Tech Overlook

Tara Prakriya | Microsoft Story Labs


Mark Mobleywritten by

Mark Mobley

Microsoft’s connected car platform delivers a mobile datacenter to your driveway

The connected car revolution isn’t coming — it’s here. Going to a meeting, and have a conference call on the way? Your ride’s digital assistant will help you plan a route blessedly free of tunnels and drops in connectivity that could interfere. And while you drive, the car will help you stay in your lane.

Dr.

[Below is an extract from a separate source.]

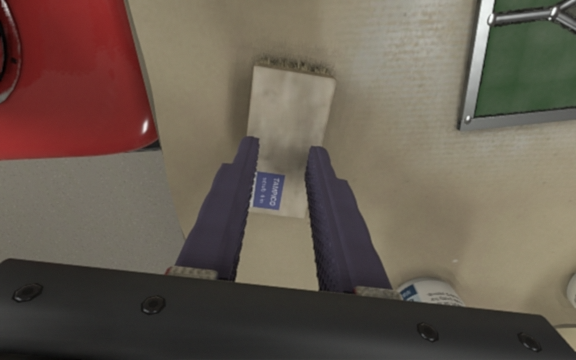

Herbert Diess, Volkswagen AG chairman, Satya Nadella, CEO of Microsoft, Tara Prakriya, and Christian Senger, Volkswagen board member & head of digital car & services, at the Volkswagen AG Digital Lab in Berlin.

Leading this effort on the engineering front at Microsoft is Tara Prakriya, General Manager for Azure IoT Mobility and Connected Vehicles. This team of dozens is working with the two largest industry players, Volkswagen Group and Renault-Nissan-Mitsubishi Alliance, to create cars featuring unprecedented levels of interactivity.

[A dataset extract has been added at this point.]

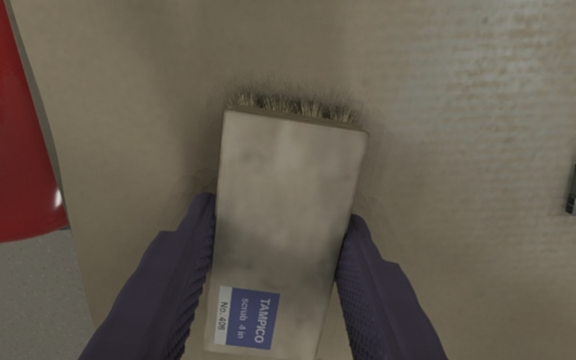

“What our connected vehicle platform gives our clients is truly a digital chassis to achieve scale and efficiency in developing and delivering value to their customers,” Prakriya said. “Our customers are navigating a digital transformation of the industry and this digital chassis helps them absorb and fully take advantage of the new opportunities available in the market in a global way, including China.”

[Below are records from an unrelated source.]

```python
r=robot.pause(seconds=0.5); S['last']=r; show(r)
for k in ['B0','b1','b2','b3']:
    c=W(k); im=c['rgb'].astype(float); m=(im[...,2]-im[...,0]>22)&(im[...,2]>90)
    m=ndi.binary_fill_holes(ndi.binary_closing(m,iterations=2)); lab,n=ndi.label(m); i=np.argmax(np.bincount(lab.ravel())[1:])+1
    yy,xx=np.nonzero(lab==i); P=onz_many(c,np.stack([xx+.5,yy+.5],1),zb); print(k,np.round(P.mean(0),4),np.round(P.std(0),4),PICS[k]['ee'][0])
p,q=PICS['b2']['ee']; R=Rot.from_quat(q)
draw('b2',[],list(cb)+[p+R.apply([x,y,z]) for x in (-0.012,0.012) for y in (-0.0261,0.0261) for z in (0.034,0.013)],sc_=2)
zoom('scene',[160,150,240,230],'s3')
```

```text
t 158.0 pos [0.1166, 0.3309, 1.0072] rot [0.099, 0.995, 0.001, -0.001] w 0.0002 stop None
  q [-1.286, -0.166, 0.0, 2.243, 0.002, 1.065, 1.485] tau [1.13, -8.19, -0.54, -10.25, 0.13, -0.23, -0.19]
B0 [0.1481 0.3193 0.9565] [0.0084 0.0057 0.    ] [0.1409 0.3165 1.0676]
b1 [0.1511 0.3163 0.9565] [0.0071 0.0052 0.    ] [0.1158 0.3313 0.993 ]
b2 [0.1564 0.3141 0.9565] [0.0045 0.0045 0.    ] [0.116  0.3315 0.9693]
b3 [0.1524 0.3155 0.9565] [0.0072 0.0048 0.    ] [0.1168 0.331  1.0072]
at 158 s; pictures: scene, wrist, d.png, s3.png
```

“What our customers look for in the partnership from Microsoft is not just a technology vendor, but a strategic partnership to help the full digital transformation, cultural transformation and market transformation that need to work in lock step. It’s a tall order, which is why we work with our customers to figure out what this is going to look like.”

Our connected vehicle platform gives our clients a digital chassis to achieve scale and efficiency in developing and delivering value to their customers.

“Pretty much everybody that’s on the team is really excited about this space,” said Larry Sullivan, co-head of the team with Prakriya and a veteran Microsoft engineer. “I think Tara brings a lot of that energy and the team gives that energy back as well. We’re not a huge team, but we’re really motivated, and we’re really fired up about helping our customers do business in a really positive way.”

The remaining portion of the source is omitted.